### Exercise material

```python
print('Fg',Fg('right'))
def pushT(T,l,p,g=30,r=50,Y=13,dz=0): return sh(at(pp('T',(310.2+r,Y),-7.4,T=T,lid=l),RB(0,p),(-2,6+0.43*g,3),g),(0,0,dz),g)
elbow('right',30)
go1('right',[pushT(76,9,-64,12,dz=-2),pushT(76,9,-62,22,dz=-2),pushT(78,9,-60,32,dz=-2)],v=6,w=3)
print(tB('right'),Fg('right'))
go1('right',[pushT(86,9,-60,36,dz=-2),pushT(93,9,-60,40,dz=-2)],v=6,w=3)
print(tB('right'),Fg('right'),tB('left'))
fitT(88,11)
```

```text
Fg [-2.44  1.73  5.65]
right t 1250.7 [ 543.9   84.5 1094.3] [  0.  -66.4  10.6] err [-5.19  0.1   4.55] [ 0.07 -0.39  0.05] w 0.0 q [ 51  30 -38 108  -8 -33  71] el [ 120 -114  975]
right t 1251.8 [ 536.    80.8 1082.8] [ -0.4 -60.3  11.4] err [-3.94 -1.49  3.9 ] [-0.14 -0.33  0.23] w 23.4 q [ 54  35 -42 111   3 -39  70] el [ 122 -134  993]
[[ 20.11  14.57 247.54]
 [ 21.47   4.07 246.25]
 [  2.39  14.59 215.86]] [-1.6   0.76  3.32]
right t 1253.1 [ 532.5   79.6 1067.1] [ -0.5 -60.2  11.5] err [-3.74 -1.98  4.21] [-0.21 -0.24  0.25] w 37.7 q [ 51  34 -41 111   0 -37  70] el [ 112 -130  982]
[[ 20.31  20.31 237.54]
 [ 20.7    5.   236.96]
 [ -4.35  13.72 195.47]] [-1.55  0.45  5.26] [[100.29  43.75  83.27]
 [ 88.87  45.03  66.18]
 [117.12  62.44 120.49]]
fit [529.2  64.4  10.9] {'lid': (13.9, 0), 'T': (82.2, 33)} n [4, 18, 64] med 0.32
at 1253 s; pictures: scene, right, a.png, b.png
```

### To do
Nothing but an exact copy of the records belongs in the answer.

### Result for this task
```python
print('Fg',Fg('right'))
def pushT(T,l,p,g=30,r=50,Y=13,dz=0): return sh(at(pp('T',(310.2+r,Y),-7.4,T=T,lid=l),RB(0,p),(-2,6+0.43*g,3),g),(0,0,dz),g)
elbow('right',30)
go1('right',[pushT(76,9,-64,12,dz=-2),pushT(76,9,-62,22,dz=-2),pushT(78,9,-60,32,dz=-2)],v=6,w=3)
print(tB('right'),Fg('right'))
go1('right',[pushT(86,9,-60,36,dz=-2),pushT(93,9,-60,40,dz=-2)],v=6,w=3)
print(tB('right'),Fg('right'),tB('left'))
fitT(88,11)
```

```text
Fg [-2.44  1.73  5.65]
right t 1250.7 [ 543.9   84.5 1094.3] [  0.  -66.4  10.6] err [-5.19  0.1   4.55] [ 0.07 -0.39  0.05] w 0.0 q [ 51  30 -38 108  -8 -33  71] el [ 120 -114  975]
right t 1251.8 [ 536.    80.8 1082.8] [ -0.4 -60.3  11.4] err [-3.94 -1.49  3.9 ] [-0.14 -0.33  0.23] w 23.4 q [ 54  35 -42 111   3 -39  70] el [ 122 -134  993]
[[ 20.11  14.57 247.54]
 [ 21.47   4.07 246.25]
 [  2.39  14.59 215.86]] [-1.6   0.76  3.32]
right t 1253.1 [ 532.5   79.6 1067.1] [ -0.5 -60.2  11.5] err [-3.74 -1.98  4.21] [-0.21 -0.24  0.25] w 37.7 q [ 51  34 -41 111   0 -37  70] el [ 112 -130  982]
[[ 20.31  20.31 237.54]
 [ 20.7    5.   236.96]
 [ -4.35  13.72 195.47]] [-1.55  0.45  5.26] [[100.29  43.75  83.27]
 [ 88.87  45.03  66.18]
 [117.12  62.44 120.49]]
fit [529.2  64.4  10.9] {'lid': (13.9, 0), 'T': (82.2, 33)} n [4, 18, 64] med 0.32
at 1253 s; pictures: scene, right, a.png, b.png
```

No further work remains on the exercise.